The new study brought together medicine and technology expertise from the Centre for Medicine Use and Safety (CMUS) within the Monash Institute of Pharmaceutical Sciences and colleagues in the Faculty of Information Technology (FIT).

The research utilised data from the Australian Pharmaceutical Benefits Scheme (PBS) – over 300 million records – to identify associations between a wide range of medicines and three common chronic medical conditions: coronary heart disease, type 2 diabetes and epilepsy.

They analysed all the medicines each cohort was prescribed before those that were prescribed for their condition, with the team able to spot and categorise several patterns – including some unexpected ones.

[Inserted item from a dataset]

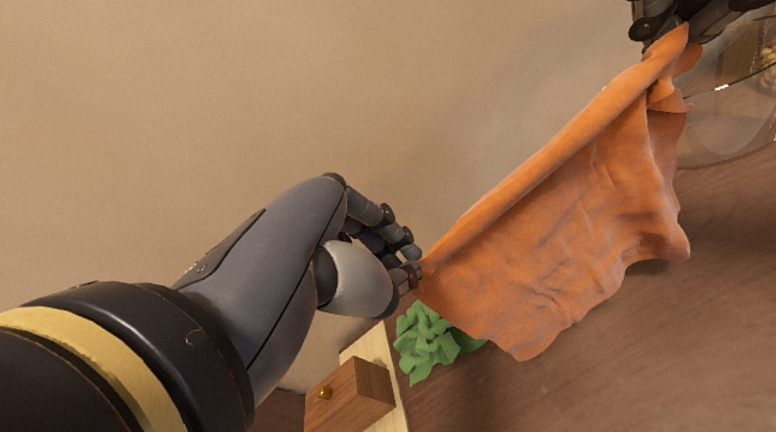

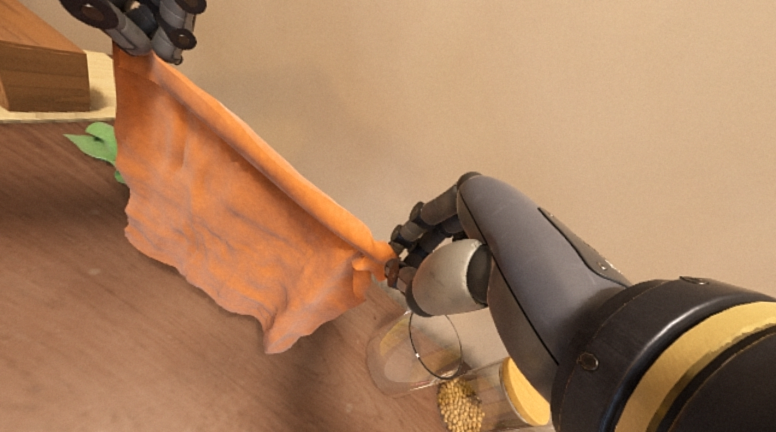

For example, for coronary heart disease, there were links with cholesterol-lowering medicines and blood thinners, likely due to comorbidities.

Higher risk of type 2 diabetes was linked with use of antipsychotics, diuretics and statins, as expected, but medications for Parkinson’s (levodopa) or osteoporosis (denosumab) were linked to a lower risk – something the team is keen to investigate further.

They also observed many expected associations between antidepressants, antipsychotics and increased risk of epilepsy risk, while a common blood pressure-lowering medicine was unexpectedly linked to lower risk.

Practicing pharmacist Dr George Tan, a Research Fellow with CMUS and co-lead author, said the findings show how powerful prescription data can be in revealing the hidden connections between medicines and health outcomes.

“We think this study is a good example of how real-world data collected from routine delivery of healthcare – in this case, medication dispensing captured mostly at community pharmacies – can be incredibly useful for researchers to identify both harmful and new beneficial effects of medications,” Dr Tan told Pharmacy Daily.

Senior author Professor Geoff Webb from FIT said that AI is helping healthcare move from being reactive to proactive, and the same algorithms that predict what people buy may also help predict which medicines may work best for which patients – and which might pose hidden risks.

The team emphasised that the findings are early-stage and hypothesis-generating, and further studies are needed to refine and validate the signals.

“By adapting association discovery algorithms to healthcare, we can uncover meaningful relationships across millions of prescriptions, not to replace clinical research, but to help guide where that research should look next,” explained co-lead author Dr Lyn Miller from FIT.